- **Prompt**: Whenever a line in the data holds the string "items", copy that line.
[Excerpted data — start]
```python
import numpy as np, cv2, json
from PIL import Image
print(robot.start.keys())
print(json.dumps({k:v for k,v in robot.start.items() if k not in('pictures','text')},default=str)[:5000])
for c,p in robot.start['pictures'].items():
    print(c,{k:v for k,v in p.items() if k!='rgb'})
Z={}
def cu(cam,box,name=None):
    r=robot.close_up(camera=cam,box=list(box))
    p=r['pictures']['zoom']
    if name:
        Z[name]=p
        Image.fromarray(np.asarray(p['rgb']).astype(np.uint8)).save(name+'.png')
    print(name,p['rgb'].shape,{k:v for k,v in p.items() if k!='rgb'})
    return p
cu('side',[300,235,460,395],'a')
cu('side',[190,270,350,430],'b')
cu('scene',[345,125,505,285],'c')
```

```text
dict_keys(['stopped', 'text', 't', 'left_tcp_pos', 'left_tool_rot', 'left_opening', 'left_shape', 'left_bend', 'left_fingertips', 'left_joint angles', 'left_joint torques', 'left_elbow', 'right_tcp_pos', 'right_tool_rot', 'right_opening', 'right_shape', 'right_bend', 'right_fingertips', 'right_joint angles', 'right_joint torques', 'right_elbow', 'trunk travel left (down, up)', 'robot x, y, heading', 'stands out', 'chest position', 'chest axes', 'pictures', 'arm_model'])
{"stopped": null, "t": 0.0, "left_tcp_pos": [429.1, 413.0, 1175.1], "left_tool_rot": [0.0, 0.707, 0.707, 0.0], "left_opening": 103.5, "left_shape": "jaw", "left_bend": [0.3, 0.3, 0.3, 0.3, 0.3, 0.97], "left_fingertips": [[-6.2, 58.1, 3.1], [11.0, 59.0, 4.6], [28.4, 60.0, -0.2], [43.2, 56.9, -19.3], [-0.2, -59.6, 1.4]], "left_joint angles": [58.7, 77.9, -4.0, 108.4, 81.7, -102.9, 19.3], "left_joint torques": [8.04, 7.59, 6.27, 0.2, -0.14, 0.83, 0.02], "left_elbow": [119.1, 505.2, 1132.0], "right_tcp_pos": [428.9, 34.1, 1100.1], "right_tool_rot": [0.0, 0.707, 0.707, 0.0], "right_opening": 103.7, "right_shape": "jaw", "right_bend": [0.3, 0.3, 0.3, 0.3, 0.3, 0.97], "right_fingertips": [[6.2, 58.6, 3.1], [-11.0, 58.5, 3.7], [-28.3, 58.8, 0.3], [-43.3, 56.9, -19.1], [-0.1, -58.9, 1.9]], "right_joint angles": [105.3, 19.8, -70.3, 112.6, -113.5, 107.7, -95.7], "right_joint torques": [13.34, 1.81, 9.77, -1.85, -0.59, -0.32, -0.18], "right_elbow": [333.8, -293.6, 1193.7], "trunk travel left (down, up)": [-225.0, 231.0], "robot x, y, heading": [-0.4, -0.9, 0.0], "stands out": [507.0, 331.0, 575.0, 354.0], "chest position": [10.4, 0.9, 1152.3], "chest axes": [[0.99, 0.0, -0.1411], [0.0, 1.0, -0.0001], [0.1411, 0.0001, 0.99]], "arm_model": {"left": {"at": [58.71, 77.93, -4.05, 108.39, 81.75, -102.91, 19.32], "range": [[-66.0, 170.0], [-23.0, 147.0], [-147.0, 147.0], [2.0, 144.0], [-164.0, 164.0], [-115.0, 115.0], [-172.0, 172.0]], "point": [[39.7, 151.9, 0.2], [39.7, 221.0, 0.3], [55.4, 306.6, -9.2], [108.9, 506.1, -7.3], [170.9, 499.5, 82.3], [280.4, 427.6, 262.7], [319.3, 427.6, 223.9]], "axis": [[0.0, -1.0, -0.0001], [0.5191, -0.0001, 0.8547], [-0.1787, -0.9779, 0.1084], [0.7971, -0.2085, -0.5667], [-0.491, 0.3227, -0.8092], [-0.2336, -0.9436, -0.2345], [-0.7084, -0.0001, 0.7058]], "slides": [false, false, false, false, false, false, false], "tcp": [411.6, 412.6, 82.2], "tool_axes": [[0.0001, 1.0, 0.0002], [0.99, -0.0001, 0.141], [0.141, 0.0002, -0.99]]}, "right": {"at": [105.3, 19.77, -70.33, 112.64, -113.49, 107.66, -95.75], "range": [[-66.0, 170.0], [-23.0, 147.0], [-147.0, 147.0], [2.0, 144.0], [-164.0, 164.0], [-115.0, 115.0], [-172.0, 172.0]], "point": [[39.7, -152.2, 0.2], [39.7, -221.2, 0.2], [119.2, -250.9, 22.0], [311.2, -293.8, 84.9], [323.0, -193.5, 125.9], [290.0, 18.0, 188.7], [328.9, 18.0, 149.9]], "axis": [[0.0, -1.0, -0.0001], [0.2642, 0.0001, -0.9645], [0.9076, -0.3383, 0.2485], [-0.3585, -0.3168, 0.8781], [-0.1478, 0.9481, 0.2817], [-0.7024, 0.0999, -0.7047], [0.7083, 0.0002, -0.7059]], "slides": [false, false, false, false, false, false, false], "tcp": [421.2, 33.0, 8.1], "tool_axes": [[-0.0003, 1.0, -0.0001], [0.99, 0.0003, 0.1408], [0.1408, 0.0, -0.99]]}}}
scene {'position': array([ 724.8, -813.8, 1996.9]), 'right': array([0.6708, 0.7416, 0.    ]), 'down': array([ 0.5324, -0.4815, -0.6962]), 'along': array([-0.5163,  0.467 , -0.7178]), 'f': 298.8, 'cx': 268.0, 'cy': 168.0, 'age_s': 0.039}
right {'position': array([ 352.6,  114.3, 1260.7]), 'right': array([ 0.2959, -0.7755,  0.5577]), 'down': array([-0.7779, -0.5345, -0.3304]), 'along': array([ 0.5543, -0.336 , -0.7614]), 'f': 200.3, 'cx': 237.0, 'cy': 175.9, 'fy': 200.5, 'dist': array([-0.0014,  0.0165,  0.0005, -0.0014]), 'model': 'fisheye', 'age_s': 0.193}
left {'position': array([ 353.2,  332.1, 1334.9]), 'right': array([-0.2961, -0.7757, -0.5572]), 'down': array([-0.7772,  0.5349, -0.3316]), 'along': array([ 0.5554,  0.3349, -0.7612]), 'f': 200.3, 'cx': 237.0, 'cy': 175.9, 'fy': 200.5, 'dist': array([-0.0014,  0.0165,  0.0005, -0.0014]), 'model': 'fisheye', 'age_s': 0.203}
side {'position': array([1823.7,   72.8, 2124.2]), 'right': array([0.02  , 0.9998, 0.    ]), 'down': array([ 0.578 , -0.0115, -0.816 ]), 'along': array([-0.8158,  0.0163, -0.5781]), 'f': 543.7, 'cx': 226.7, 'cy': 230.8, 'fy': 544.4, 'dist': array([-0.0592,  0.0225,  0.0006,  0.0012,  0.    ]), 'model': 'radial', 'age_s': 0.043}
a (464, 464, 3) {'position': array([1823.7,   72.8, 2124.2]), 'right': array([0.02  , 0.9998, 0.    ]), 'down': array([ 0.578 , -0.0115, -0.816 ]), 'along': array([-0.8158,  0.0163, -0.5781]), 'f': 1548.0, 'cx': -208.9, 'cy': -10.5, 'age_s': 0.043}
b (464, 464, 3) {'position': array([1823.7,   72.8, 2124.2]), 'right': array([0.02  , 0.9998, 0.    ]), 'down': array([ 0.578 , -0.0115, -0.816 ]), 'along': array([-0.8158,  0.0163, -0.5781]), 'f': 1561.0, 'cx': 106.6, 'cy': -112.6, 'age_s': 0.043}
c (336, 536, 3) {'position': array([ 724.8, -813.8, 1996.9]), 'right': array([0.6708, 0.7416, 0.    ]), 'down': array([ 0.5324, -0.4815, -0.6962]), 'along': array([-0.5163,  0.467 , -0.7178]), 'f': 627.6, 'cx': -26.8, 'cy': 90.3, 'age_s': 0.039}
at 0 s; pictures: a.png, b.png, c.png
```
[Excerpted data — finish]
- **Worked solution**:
print(json.dumps({k:v for k,v in robot.start.items() if k not in('pictures','text')},default=str)[:5000])
for c,p in robot.start['pictures'].items():
    print(c,{k:v for k,v in p.items() if k!='rgb'})
    print(name,p['rgb'].shape,{k:v for k,v in p.items() if k!='rgb'})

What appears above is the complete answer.